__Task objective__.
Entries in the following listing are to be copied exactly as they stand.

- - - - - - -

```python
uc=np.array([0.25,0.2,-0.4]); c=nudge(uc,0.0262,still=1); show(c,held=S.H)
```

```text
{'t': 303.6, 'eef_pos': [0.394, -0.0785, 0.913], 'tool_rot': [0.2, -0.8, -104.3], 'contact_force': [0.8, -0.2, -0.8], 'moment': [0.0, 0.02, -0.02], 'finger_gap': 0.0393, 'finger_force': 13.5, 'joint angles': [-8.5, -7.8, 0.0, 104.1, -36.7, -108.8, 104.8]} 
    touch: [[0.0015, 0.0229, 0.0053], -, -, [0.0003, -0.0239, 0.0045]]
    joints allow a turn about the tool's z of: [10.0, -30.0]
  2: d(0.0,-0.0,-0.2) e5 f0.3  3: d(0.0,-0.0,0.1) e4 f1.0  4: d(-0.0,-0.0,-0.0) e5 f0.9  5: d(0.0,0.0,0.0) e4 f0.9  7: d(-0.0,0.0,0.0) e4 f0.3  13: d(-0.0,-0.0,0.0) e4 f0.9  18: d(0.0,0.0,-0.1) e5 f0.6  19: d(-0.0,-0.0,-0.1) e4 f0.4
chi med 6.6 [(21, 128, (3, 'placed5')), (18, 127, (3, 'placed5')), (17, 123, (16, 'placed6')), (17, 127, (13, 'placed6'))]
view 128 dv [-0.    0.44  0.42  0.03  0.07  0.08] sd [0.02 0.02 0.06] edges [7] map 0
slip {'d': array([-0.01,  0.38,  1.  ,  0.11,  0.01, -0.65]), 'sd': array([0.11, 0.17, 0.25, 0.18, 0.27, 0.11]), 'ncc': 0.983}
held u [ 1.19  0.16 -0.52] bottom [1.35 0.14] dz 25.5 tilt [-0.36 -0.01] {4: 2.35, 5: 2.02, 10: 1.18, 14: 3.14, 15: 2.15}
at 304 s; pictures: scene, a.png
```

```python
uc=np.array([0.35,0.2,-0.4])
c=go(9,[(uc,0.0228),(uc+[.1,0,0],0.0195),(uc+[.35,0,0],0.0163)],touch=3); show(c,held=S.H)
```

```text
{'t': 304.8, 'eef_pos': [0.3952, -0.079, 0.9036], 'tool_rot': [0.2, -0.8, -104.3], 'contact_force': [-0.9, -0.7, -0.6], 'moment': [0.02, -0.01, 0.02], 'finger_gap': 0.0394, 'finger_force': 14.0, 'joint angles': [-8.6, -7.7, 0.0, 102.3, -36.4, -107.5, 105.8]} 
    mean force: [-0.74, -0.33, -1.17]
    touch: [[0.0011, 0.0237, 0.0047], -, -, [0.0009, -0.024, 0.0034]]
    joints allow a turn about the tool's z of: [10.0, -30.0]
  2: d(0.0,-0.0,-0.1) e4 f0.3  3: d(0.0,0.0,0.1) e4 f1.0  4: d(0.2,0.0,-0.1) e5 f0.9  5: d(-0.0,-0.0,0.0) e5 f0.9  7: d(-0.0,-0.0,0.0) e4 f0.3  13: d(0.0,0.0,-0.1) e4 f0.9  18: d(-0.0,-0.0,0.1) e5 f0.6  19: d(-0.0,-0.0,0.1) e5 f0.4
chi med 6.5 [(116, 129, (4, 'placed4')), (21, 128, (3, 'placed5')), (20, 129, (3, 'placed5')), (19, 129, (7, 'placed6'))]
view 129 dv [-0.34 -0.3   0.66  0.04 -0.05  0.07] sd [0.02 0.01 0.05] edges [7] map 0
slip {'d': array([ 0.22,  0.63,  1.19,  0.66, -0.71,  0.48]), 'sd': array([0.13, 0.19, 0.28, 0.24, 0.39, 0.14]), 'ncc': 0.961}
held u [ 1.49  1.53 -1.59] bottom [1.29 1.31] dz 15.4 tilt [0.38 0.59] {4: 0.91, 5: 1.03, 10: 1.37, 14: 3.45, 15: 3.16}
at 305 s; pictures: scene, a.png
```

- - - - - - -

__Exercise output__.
```python
uc=np.array([0.25,0.2,-0.4]); c=nudge(uc,0.0262,still=1); show(c,held=S.H)
```

```text
{'t': 303.6, 'eef_pos': [0.394, -0.0785, 0.913], 'tool_rot': [0.2, -0.8, -104.3], 'contact_force': [0.8, -0.2, -0.8], 'moment': [0.0, 0.02, -0.02], 'finger_gap': 0.0393, 'finger_force': 13.5, 'joint angles': [-8.5, -7.8, 0.0, 104.1, -36.7, -108.8, 104.8]} 
    touch: [[0.0015, 0.0229, 0.0053], -, -, [0.0003, -0.0239, 0.0045]]
    joints allow a turn about the tool's z of: [10.0, -30.0]
  2: d(0.0,-0.0,-0.2) e5 f0.3  3: d(0.0,-0.0,0.1) e4 f1.0  4: d(-0.0,-0.0,-0.0) e5 f0.9  5: d(0.0,0.0,0.0) e4 f0.9  7: d(-0.0,0.0,0.0) e4 f0.3  13: d(-0.0,-0.0,0.0) e4 f0.9  18: d(0.0,0.0,-0.1) e5 f0.6  19: d(-0.0,-0.0,-0.1) e4 f0.4
chi med 6.6 [(21, 128, (3, 'placed5')), (18, 127, (3, 'placed5')), (17, 123, (16, 'placed6')), (17, 127, (13, 'placed6'))]
view 128 dv [-0.    0.44  0.42  0.03  0.07  0.08] sd [0.02 0.02 0.06] edges [7] map 0
slip {'d': array([-0.01,  0.38,  1.  ,  0.11,  0.01, -0.65]), 'sd': array([0.11, 0.17, 0.25, 0.18, 0.27, 0.11]), 'ncc': 0.983}
held u [ 1.19  0.16 -0.52] bottom [1.35 0.14] dz 25.5 tilt [-0.36 -0.01] {4: 2.35, 5: 2.02, 10: 1.18, 14: 3.14, 15: 2.15}
at 304 s; pictures: scene, a.png
```

```python
uc=np.array([0.35,0.2,-0.4])
c=go(9,[(uc,0.0228),(uc+[.1,0,0],0.0195),(uc+[.35,0,0],0.0163)],touch=3); show(c,held=S.H)
```

```text
{'t': 304.8, 'eef_pos': [0.3952, -0.079, 0.9036], 'tool_rot': [0.2, -0.8, -104.3], 'contact_force': [-0.9, -0.7, -0.6], 'moment': [0.02, -0.01, 0.02], 'finger_gap': 0.0394, 'finger_force': 14.0, 'joint angles': [-8.6, -7.7, 0.0, 102.3, -36.4, -107.5, 105.8]} 
    mean force: [-0.74, -0.33, -1.17]
    touch: [[0.0011, 0.0237, 0.0047], -, -, [0.0009, -0.024, 0.0034]]
    joints allow a turn about the tool's z of: [10.0, -30.0]
  2: d(0.0,-0.0,-0.1) e4 f0.3  3: d(0.0,0.0,0.1) e4 f1.0  4: d(0.2,0.0,-0.1) e5 f0.9  5: d(-0.0,-0.0,0.0) e5 f0.9  7: d(-0.0,-0.0,0.0) e4 f0.3  13: d(0.0,0.0,-0.1) e4 f0.9  18: d(-0.0,-0.0,0.1) e5 f0.6  19: d(-0.0,-0.0,0.1) e5 f0.4
chi med 6.5 [(116, 129, (4, 'placed4')), (21, 128, (3, 'placed5')), (20, 129, (3, 'placed5')), (19, 129, (7, 'placed6'))]
view 129 dv [-0.34 -0.3   0.66  0.04 -0.05  0.07] sd [0.02 0.01 0.05] edges [7] map 0
slip {'d': array([ 0.22,  0.63,  1.19,  0.66, -0.71,  0.48]), 'sd': array([0.13, 0.19, 0.28, 0.24, 0.39, 0.14]), 'ncc': 0.961}
held u [ 1.49  1.53 -1.59] bottom [1.29 1.31] dz 15.4 tilt [0.38 0.59] {4: 0.91, 5: 1.03, 10: 1.37, 14: 3.45, 15: 3.16}
at 305 s; pictures: scene, a.png
```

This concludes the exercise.